ST. PAUL -- A Moorhead man was the first Minnesotan to die of West Nile virus, the Minnesota Department of Health said Wednesday.
Robert Bender, 73, died Tuesday at a Fargo, N.D., hospital of complications from the virus, his widow, Helen, said Wednesday. He had entered the hospital Aug. 31.
"It all happened pretty fast," Helen Bender said. "It really started to get bad on Sunday. He had a high temperature and he was trembling and shaking.
"He tried to talk but he couldn't," she said.
Helen Bender said she and her husband "don't go outside much" but said they were taking precautions against mosquitoes.
She didn't know for sure where he was bitten, but told the Star Tribune of Minneapolis that she suspected it was in the couple's back yard, which has a pool and tall weeds.

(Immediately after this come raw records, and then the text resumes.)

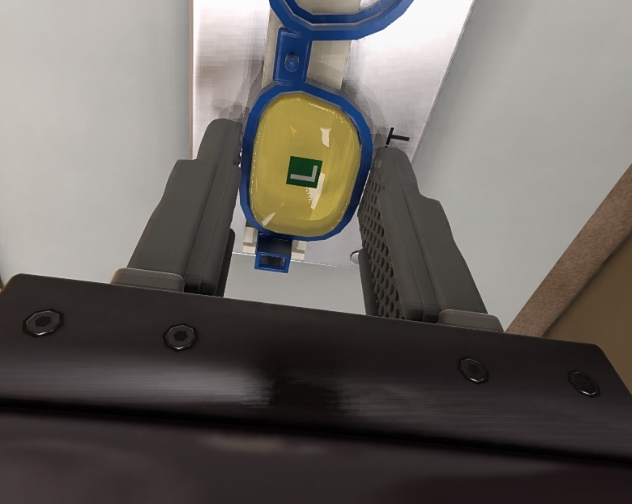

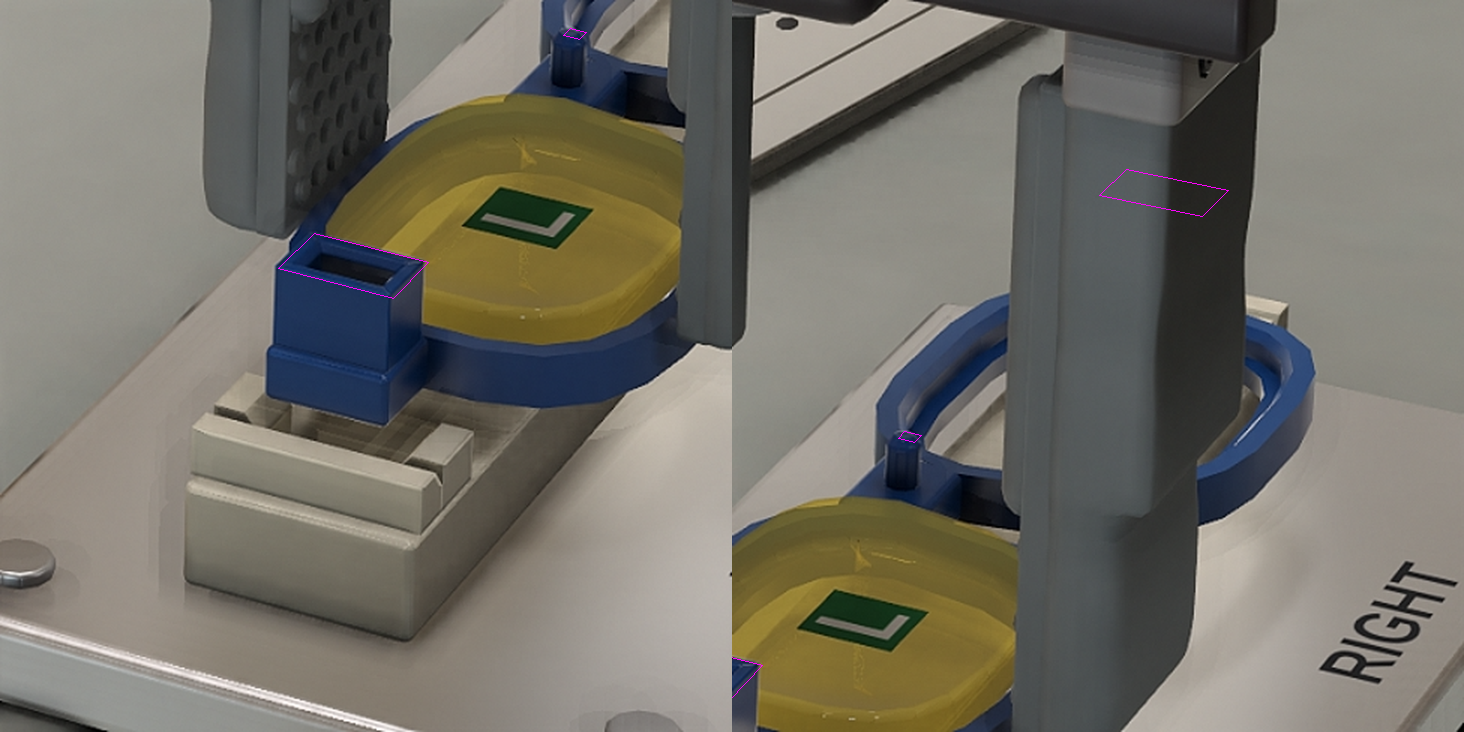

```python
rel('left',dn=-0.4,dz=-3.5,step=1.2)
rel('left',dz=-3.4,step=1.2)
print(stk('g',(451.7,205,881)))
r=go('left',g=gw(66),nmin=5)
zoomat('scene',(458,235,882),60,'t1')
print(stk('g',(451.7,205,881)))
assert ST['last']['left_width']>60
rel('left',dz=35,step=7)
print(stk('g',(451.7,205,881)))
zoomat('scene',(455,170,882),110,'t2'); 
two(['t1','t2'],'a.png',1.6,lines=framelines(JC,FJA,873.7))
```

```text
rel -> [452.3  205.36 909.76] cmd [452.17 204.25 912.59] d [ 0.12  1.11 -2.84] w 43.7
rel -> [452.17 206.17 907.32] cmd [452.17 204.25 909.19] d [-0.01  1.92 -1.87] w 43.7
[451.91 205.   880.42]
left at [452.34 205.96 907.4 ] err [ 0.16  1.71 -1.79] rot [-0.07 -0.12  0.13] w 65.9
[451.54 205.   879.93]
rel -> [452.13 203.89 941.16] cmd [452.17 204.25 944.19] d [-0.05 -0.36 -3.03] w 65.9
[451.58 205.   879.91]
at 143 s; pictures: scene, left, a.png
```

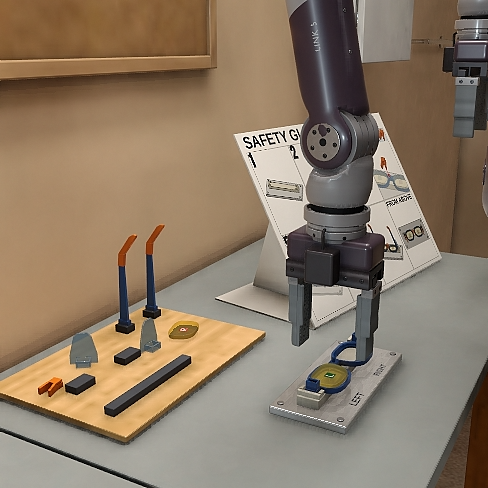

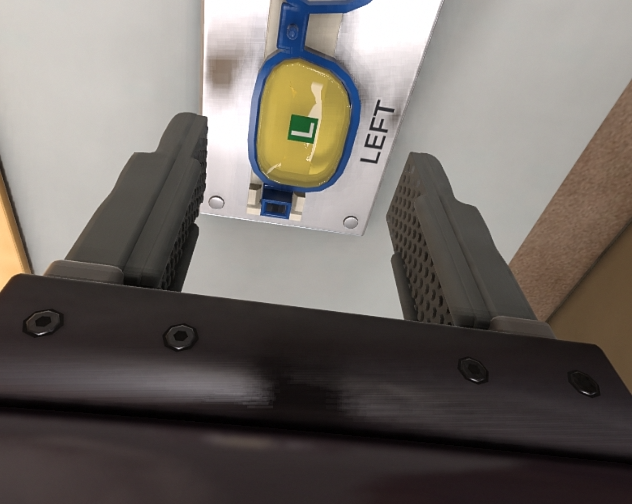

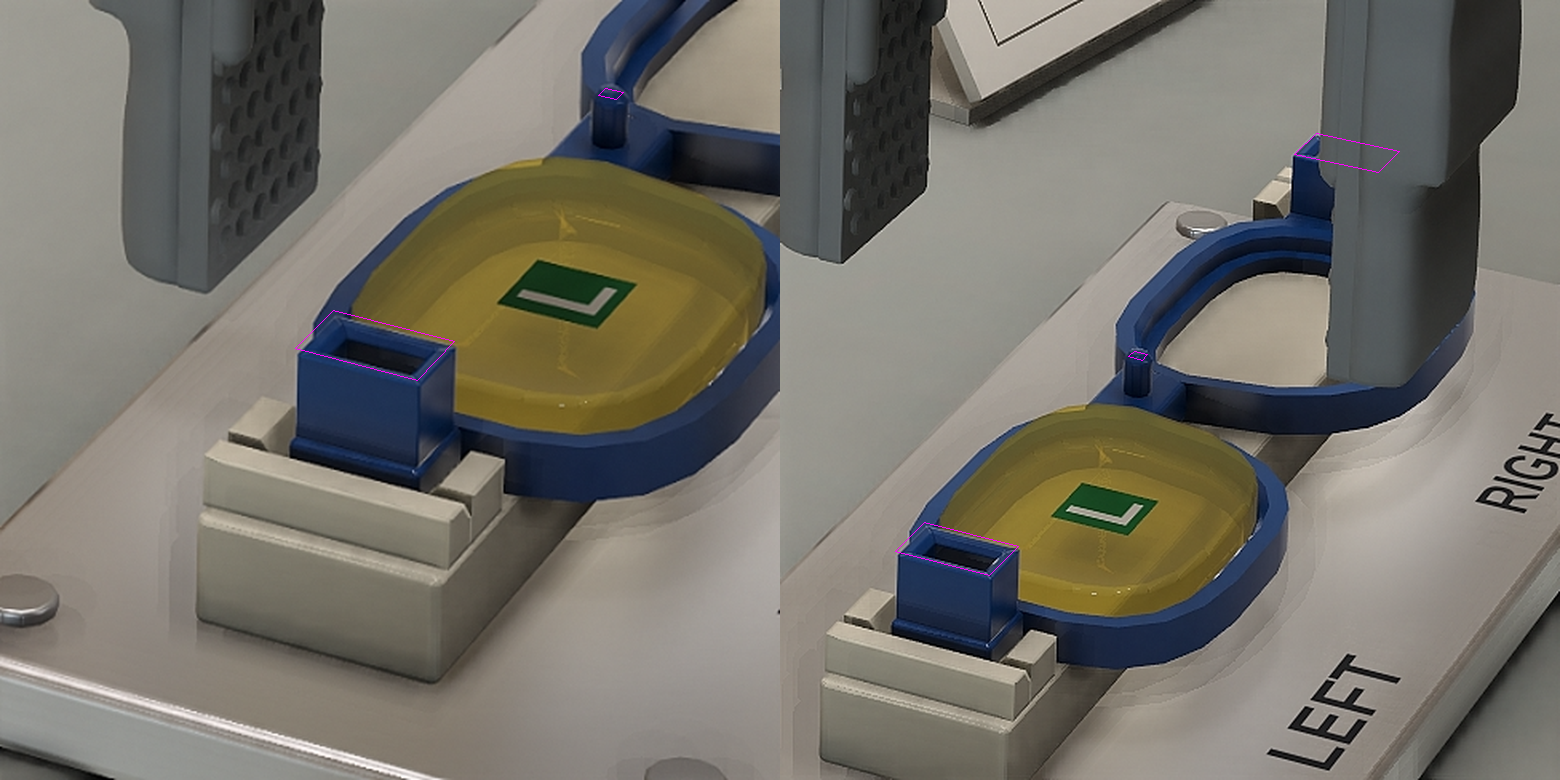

She said that her husband, a retired electrician, enjoyed spending time outside and sitting on their deck. "He was a putterer," Helen Bender told the newspaper.
She said her husband had been in declining health because of Parkinson's disease. "I think it all just took a toll," she said.
The virus was first reported in the state in July of last year. The death brings to 31 the total number of cases reported this year in Minnesota, compared with 48 last year.
As of Tuesday, the Centers for Disease Control and Prevention in Atlanta had received 2,874 reported cases of the disease, including 53 deaths, nationwide this year.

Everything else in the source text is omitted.